Unlike many reality television personalities, she has not moved toward aggressive brand commercialization. There are no mass-produced merchandise lines or paid online homesteading courses attached to her name.

Her social media presence on Instagram and TikTok reflects the same philosophy: practical, unedited content focused on gardening, construction projects, and family life in Alaska and Hawaii.

She shares honest assessments of the physical and emotional toll of off-grid living rather than presenting it as aspirational lifestyle content.

The homesteading community that follows her tends to be people who actually want to do the work, not people who want to imagine it.

Beyond the screen, she works with local community gardens and agricultural groups in both Alaska and Hawaii, teaching organic composting and soil-building techniques to younger families.

She grew up in a household where knowledge was passed down through doing rather than instructing. That is still how she operates.

She was born on a floating logging camp’s edge of the world and has spent her entire life building things that last in places that fight back. The cameras have been following her for fourteen seasons.

The work was happening long before they arrived.

Where does Misty Raney live?

Misty Raney Bilodeau splits her year between two locations. In summer she lives on the family homestead in Hatcher Pass near Palmer, Alaska, where she helps run Alaska Stone and Log and participates in subsistence hunting and fishing.
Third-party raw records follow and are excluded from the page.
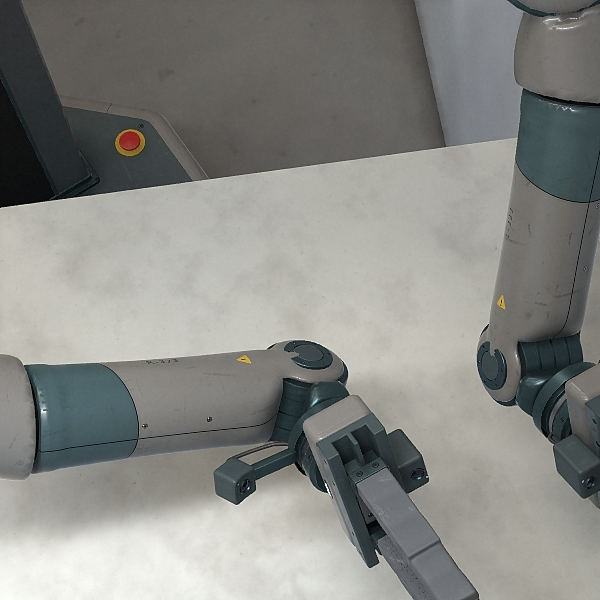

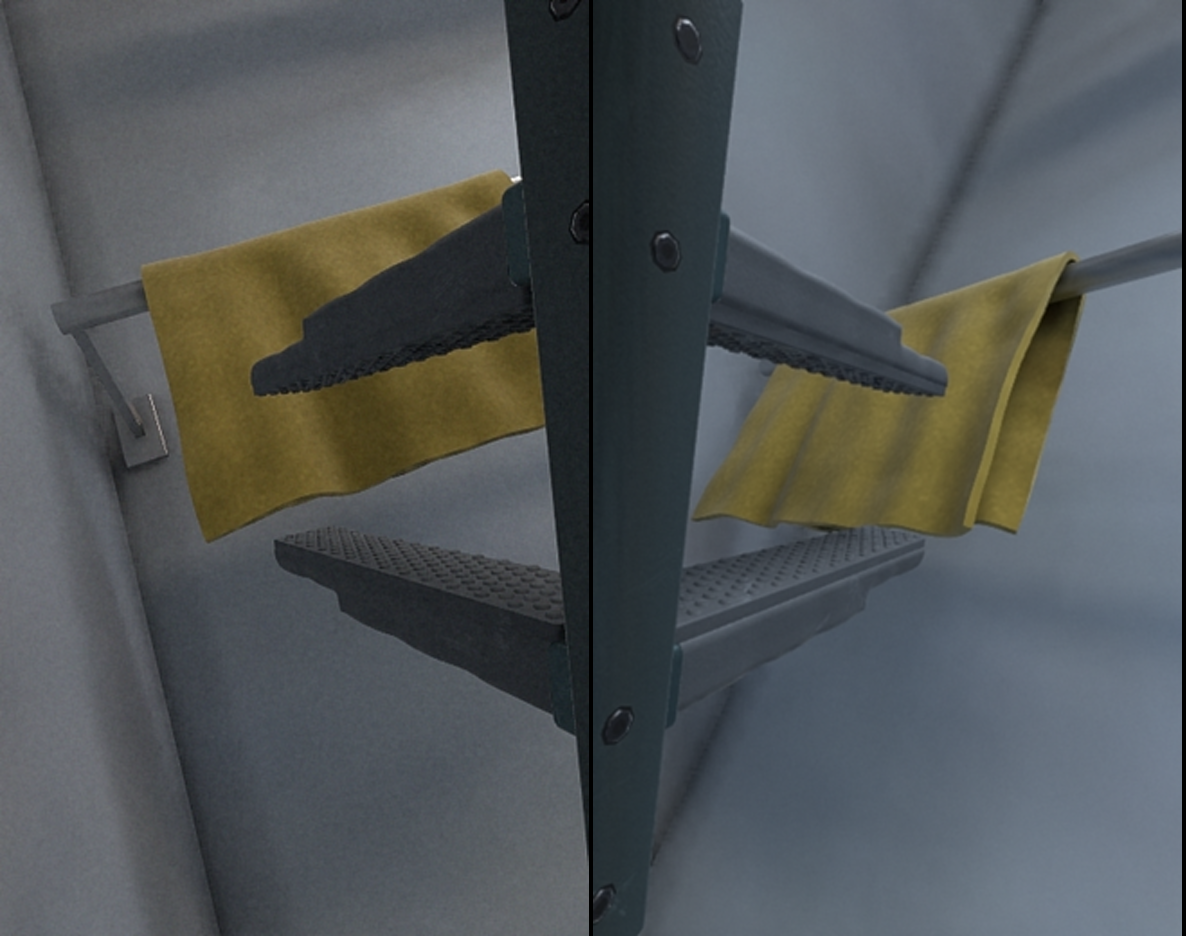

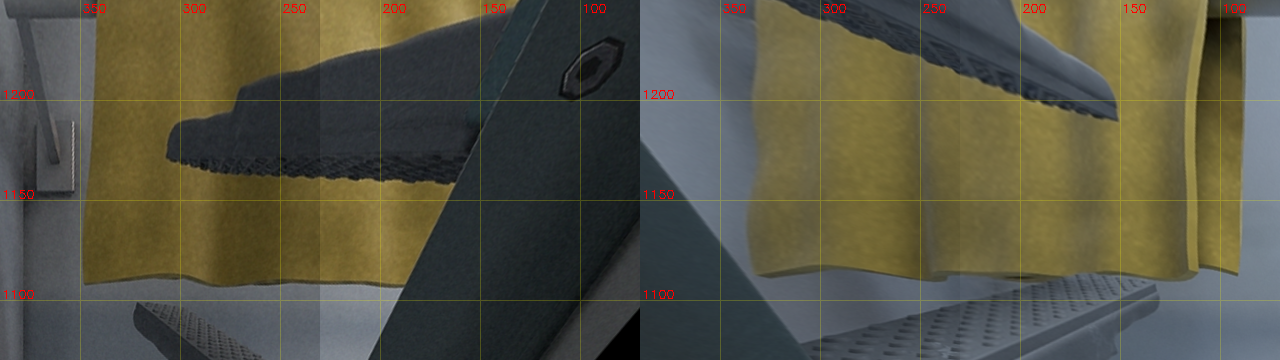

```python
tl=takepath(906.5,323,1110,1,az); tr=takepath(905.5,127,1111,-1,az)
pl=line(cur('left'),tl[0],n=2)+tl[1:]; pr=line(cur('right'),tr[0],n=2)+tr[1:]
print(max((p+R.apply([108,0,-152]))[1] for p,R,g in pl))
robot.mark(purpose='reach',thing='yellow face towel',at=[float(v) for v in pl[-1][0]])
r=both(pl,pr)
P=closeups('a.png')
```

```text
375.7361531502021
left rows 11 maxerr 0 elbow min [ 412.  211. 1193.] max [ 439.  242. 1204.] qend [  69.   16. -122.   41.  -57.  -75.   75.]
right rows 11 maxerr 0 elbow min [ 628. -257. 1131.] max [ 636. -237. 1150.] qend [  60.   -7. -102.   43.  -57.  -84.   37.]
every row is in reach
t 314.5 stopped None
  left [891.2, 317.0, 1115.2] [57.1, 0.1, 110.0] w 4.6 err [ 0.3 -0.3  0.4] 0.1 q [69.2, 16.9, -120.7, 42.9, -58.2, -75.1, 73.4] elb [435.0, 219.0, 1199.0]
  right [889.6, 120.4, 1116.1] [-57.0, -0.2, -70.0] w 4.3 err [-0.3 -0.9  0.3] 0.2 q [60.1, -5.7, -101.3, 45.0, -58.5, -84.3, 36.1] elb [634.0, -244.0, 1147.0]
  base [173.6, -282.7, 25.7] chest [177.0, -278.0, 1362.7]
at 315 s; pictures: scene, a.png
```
In winter she relocates to Kauai, Hawaii, where she maintains an organic tropical farmstead and her husband Maciah surfs.

Who is Misty Raney’s husband?

Misty Raney is married to Maciah Bilodeau, a master carpenter and surfer whom she married in 2000. Maciah has joined the Homestead Rescue build crew in recent seasons and appears regularly on screen working alongside Marty and Matt. Together they have a son named Gauge, born April 14, 2011.

What is Misty Raney’s role on Homestead Rescue?

Misty Raney serves as The Farmer on Homestead Rescue, specializing in permaculture design, greenhouse engineering, predator-proof livestock enclosures, soil remediation, composting systems, and food preservation. Her role focuses on long-term food security for struggling homesteads, which she argues is equally important as the structural work performed by Marty and Matt.

What happened to Misty Raney’s farm in Hawaii?

In Season 14, Episode 8, titled Raney S.O.S. and airing June 23, 2026, catastrophic flash floods devastated Misty and Maciah’s personal tropical farmstead in Kauai, Hawaii. The entire Raney family traveled to the island to execute a personal rescue, building elevated shelters and stone swales using a fusion of Alaskan cold-weather building techniques and Pacific island agricultural methods.

What is Misty Raney’s net worth?

Misty Raney Bilodeau’s net worth is estimated between $300,000 and $500,000, derived primarily from her Discovery Channel television salary on Homestead Rescue and its spin-offs, and her participation in Alaska Stone and Log during the off-season filming months.